In today's era, a lot of interest is gained by solar cell formed by combination of organic and inorganic nano-particle semiconductors mainly because of its major features such as scalable solar power conversion and cost effectiveness, which makes the cell a desirable photovoltaic device. This piece of work is an attempt to make a solar cells by the combination of zinc oxide (ZnO) and graphite. ZnO is a good n-type material for the application in photovoltaic (PV) devices due to its better optical, electrical, structural, and environmentally friendly properties, and on the other hand, graphite, an organic semiconductor, enhances the rate of charge transfer in the device. These materials are so designed to help bring in more understanding in a wider range of the solar spectrum. This work focuses on developing solid-state polymer and hybrid solar cells.
TopMaterial Used
Zinc Oxide (ZnO) is an inorganic compound. As ZnO is insoluble in water, it is preferably used as an additive in numerous materials and products like rubbers, plastics, ceramics, glass, cement, lubricants. ZnO is a wide-band gap semiconductor. The native doping of the semiconductor is due to oxygen vacancies or zinc interstitials is n- type (Chiang et al., 1977). Hence the semiconductor has many desirable properties like high electron mobility, good transparency, strong room-temperature luminescence and wide band gap. Those propertiesare valuable in emerging applications for: transparent electrodes in liquid crystal displays, energy-saving windows, and electronics as thin-film transistors and light-emitting diodes. ZnO has a relatively large direct band gap of approximately 3.3 eV at room temperature (Dayal et al., 2009). The band gap of ZnO can further be tuned to approximately 3-4 eV by its alloying with grapheneoxide.

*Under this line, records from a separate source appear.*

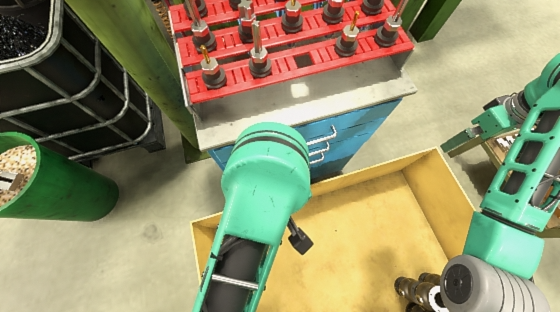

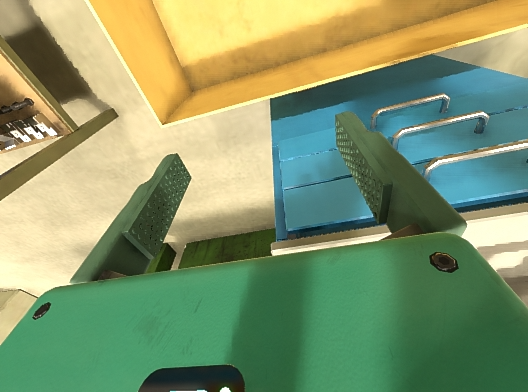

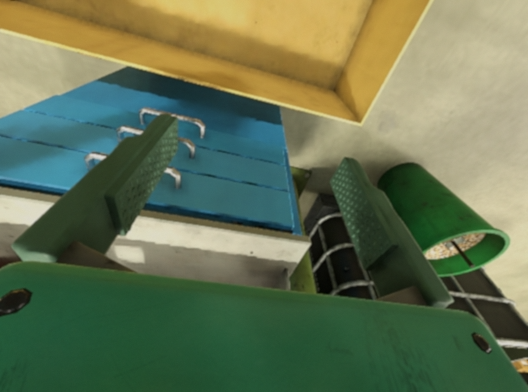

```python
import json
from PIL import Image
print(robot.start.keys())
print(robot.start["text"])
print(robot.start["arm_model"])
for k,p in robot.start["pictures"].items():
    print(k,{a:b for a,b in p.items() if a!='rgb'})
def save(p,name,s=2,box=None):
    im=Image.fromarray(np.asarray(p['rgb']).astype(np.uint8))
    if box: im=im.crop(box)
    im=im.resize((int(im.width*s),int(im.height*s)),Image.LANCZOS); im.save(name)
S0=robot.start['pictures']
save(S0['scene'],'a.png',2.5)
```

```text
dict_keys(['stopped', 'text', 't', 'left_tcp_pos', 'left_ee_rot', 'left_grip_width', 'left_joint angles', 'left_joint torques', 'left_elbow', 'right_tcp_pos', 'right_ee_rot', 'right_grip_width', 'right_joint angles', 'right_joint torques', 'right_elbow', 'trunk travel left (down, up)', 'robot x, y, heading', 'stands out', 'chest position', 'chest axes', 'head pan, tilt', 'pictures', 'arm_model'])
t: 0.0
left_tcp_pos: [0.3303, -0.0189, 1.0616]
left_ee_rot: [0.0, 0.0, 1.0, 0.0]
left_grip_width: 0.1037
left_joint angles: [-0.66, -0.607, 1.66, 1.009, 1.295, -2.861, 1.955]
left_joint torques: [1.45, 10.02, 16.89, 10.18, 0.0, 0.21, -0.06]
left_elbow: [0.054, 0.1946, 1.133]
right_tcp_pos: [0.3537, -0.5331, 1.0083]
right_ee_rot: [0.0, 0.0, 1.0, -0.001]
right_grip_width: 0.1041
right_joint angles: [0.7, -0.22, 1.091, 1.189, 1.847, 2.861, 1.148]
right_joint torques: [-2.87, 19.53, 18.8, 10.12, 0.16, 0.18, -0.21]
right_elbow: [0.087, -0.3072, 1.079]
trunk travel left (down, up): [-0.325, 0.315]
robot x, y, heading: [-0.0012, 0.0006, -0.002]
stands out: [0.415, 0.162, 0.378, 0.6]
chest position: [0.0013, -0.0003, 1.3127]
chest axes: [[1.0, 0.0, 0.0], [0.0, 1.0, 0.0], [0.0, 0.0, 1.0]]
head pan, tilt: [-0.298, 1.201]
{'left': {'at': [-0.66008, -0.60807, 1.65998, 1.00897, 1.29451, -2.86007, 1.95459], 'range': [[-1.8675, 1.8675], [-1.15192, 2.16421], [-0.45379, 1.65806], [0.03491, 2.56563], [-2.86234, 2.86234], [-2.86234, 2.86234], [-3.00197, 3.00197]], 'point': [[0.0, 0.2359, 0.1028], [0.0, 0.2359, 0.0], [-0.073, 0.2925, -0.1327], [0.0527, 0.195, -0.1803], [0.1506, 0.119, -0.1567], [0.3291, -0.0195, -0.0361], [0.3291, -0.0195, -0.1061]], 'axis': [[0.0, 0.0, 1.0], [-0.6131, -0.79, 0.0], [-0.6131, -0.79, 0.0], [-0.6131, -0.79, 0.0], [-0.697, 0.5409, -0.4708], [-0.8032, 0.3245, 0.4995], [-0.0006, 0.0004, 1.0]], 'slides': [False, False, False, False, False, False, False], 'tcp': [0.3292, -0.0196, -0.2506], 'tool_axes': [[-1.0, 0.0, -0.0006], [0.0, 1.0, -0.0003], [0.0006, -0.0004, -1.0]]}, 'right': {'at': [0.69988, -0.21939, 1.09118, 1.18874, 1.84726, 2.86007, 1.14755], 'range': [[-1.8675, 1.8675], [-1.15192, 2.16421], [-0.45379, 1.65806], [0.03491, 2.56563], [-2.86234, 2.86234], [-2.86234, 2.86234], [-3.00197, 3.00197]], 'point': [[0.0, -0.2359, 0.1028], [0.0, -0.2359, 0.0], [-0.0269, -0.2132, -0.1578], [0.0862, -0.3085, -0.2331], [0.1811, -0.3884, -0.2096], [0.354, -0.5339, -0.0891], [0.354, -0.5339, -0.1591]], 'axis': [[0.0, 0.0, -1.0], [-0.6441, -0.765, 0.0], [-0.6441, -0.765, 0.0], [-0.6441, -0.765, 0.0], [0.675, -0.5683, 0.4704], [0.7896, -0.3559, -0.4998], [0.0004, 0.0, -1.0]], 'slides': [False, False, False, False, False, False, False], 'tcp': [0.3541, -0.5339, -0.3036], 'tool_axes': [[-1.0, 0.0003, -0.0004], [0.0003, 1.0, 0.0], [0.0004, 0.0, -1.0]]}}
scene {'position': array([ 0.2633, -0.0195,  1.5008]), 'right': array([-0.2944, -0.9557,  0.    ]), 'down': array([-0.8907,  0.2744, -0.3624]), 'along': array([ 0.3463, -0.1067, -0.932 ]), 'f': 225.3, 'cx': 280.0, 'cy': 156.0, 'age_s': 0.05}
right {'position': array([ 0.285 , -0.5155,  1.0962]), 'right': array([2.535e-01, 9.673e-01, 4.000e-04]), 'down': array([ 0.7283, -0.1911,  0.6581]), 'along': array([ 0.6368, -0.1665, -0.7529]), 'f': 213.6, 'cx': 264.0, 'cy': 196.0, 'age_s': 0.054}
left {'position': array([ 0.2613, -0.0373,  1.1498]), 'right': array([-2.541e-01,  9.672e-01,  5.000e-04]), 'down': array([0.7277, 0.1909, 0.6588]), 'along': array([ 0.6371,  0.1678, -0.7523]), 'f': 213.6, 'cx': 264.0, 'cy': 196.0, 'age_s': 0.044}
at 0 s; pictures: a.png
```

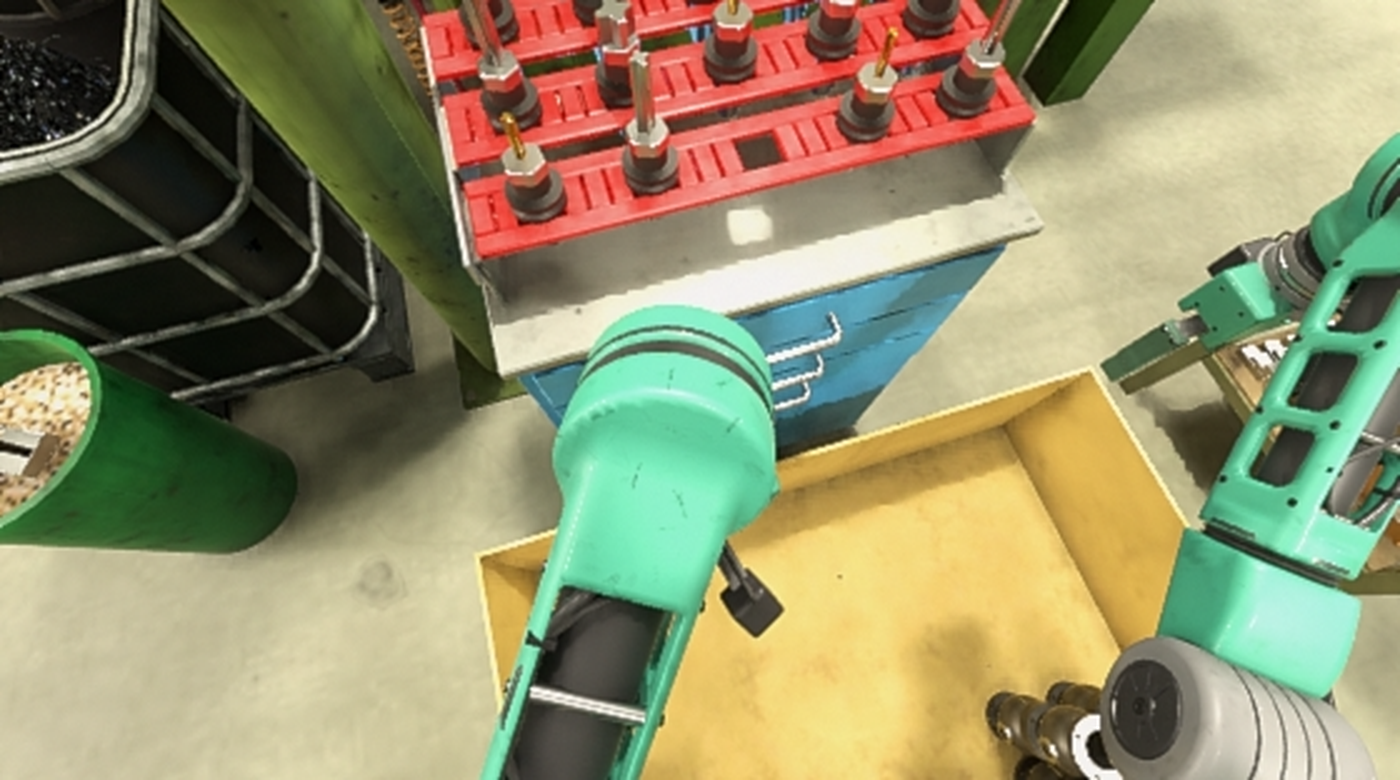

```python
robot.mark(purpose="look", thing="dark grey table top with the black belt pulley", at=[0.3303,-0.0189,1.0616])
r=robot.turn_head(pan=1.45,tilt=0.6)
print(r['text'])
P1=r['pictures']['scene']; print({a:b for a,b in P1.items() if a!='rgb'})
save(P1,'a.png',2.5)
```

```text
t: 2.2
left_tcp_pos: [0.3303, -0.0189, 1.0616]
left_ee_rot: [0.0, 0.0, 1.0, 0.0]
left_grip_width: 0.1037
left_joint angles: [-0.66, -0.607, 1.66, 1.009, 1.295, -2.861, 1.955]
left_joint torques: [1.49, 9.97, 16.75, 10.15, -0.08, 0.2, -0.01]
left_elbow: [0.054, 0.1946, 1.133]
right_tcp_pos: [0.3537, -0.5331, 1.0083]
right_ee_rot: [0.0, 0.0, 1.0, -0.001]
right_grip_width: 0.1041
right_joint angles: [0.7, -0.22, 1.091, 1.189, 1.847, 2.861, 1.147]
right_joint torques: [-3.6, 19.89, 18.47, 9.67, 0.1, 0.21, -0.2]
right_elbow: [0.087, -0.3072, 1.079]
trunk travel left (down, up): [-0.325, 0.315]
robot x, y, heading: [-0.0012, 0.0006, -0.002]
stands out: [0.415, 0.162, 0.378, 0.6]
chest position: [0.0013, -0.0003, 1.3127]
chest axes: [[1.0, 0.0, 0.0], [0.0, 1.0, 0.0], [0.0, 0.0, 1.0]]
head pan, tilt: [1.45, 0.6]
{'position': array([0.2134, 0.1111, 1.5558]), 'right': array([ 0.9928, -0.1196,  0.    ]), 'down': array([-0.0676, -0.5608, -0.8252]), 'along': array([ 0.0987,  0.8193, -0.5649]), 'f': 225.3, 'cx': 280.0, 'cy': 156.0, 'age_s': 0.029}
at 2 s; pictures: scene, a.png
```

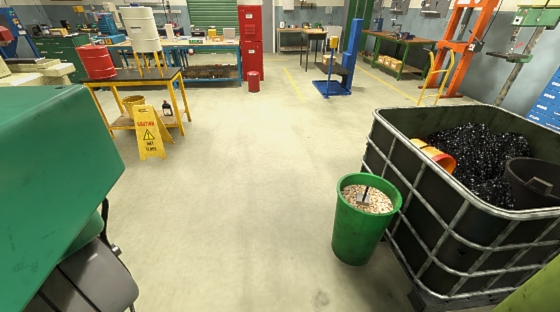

Even in the absence of intentional doping, most ZnO has n-type character. An alternative explanation has been proposed, based on theoretical calculations, that unintentional substitutional hydrogen impurities are responsible for the same (Dutta et al., 2012). Substitution of Zn with group- III elements such as Al, Ga, in is done to achieve controlled n-type doping. In past few decades, considerable attention has been paid to the research in the production of conductive polymers and organic molecules (Dutta et al., 2012). It has been on top interests of scientists to produce a new solar cell, they decided to construct the device using organic materials as shown in figure 1. This structure is known as bilayer solar cell. Layer by layer fabrication is done to fabricate a bilayer solar cell. As a basic solar cell, the device consists of four layers such as anode layer, two contact layers of ZnO and Graphite, the cathode (Halls et al., 1995). At the interface, excitons are dissociated into electrons and holes and successively there occurs diffusion of electrons at the cathode following which the electrons enter the external to generate electrical flow and complete the cell. To generate electric current, conversion of photon to electron is necessary. Light is absorbed by electron donor material to bind the excitons and the energy used in binding excitons is called Frenkel exciton (Hou et al., 2009).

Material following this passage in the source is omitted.